Pour la gestion du doute nous te disons ceci.

Gérer son doute n’est pas obtenir un état sans doute. Le doute est une composante à accepter. C’est le regard qui cherche à se poser sur du vrai d’un cote et du faux de l’autre qui crée la souffrance. Vous pouvez douter et croire ou faire confiance en même temps, ce qui est savoir que deux choses peuvent être vraies simultanément.

N’ayez pas peur d’être dans l’erreur. D’une certaine façon vous êtes toujours dans l’erreur car il existe toujours plusieurs points de vue qui contredisent le point de vue auquel vous vous identifiez. Donc accepter simplement de considérer que ce qui est est, et que au sein de cet être vous percevez un certain nombre de choses et posez un regard, et que ceci est de toutes façons parcellaire. Donc vous cheminez dans le brouillard et il ne peut en être autrement. Souffrir du doute, ou chercher à ne plus douter, est souhaiter s’illusionner. Accepter le doute est accepter que vous adoptez un point de vue, que vous créez des actions, qui sont aussi bien juste que troubles, vraies que fausses, selon le point de vue que une personne adoptera, et que ce point de vue ne parlera que d’elle, de là où elle a choisi de poser son regard. Elle aura posé son regard ainsi pour s’illustrer à elle même des pensées qu’elle entretient et qui ne sont pas pures. Pures s’entends comme alignées avec la plénitude de son âme qui est vaste et complète.

Donc douter est ne pas accepter d’être parcellaire dans un monde ou par nature vous êtes parcellaires, la partie incarnée est temporaire et parcellaire, elle est inscrite dans le temps et dans la matière ce qui la limite, en tant qu’humain incarné vous êtes limité de nombreuses manières.
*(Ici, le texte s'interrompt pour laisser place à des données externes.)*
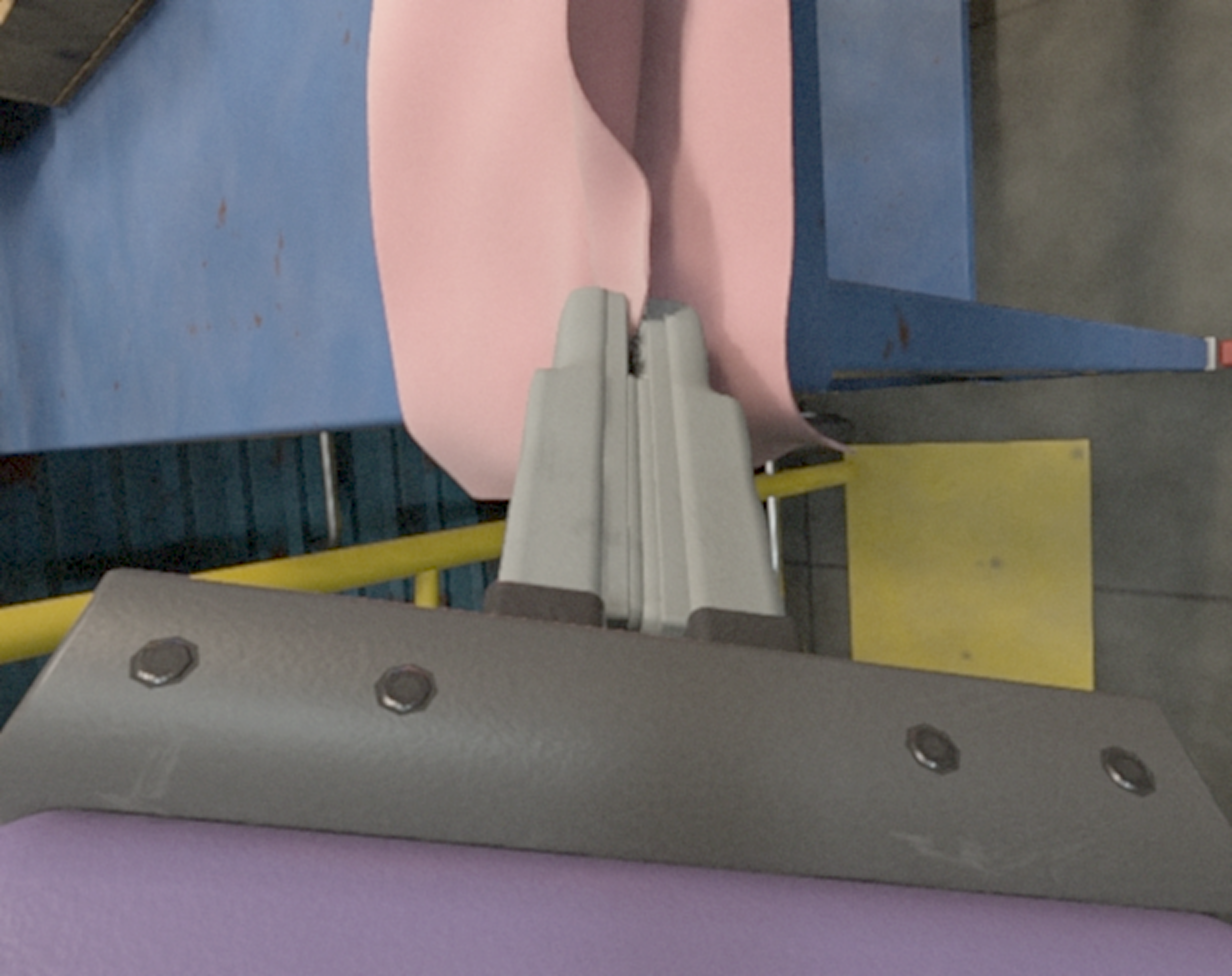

Regagnez en vous votre dimension illimitée, replacez vous en l’être que vous êtes, et le doute vous quitte car vous ne craignez plus de vous tromper.

Mais vos conditionnements sont très serrés et impératifs et normatifs, vous êtes constellés de représentations telles que vrai / faux, bien / mal, et ceci vous porte à craindre le jugement, et à craindre de subir des punitions.

Tout est moralement neutre, il y a simplement les conséquences des actes et des pensées, les aboutissants des tenants, et chaque chose est. Sans hiérarchie.

 

Vous pouvez prendre simplement ce que vous vivez comme ce que vous vivez, c’est votre expérience et en cela elle est incontestable car c’est votre ressenti qui ne réclame aucunement à l’autre de s’aligner. Vous ne cherchez en rien à établir une règle ou un idéal ou une conception extérieure et théorique des choses à partir de votre expérience.

Vous offrez votre expérience et chacun vit son expérience et c’est ainsi.

Lorsque vous déduisez quelque système ou représentation de votre expérience en croyant que ce système est vrai ou juste pour un autre, alors vous vous exposez au jugement, à la condamnation, à la contestation.

Vivez ce que vous vivez, ouvrez vous pour le partager au monde, mais ne l’imposez pas, pas même en pensée en croyant être « dans le vrai », en vous hiérarchisant par rapport aux autres qui seraient plus ou moins ceci ou cela.

 

Votre âme vous indique la direction qui est la votre, de ce qui est juste pour vous, par des hausses et baisses vibratoire, et seul ce pilotage est important. Il n’y a qu’un critère intérieur, votre route n’a qu’elle même pour justification, elle définit sa propre carte, il n’y a pas de code de la route, de panneau et de voies tracées à l’extérieur, seulement une boussole intérieure qui vous dicte votre conduite dans l’instant.

Votre boussole intérieure peut très bien indiquer une direction à une seconde et la direction inverse la seconde suivante, comme un chat ou un oiseau change soudain d’attitude, de jeu, ou fais un bond, un demi tour. Cette manifestation de la vie est juste et laissez vous porter par le courant.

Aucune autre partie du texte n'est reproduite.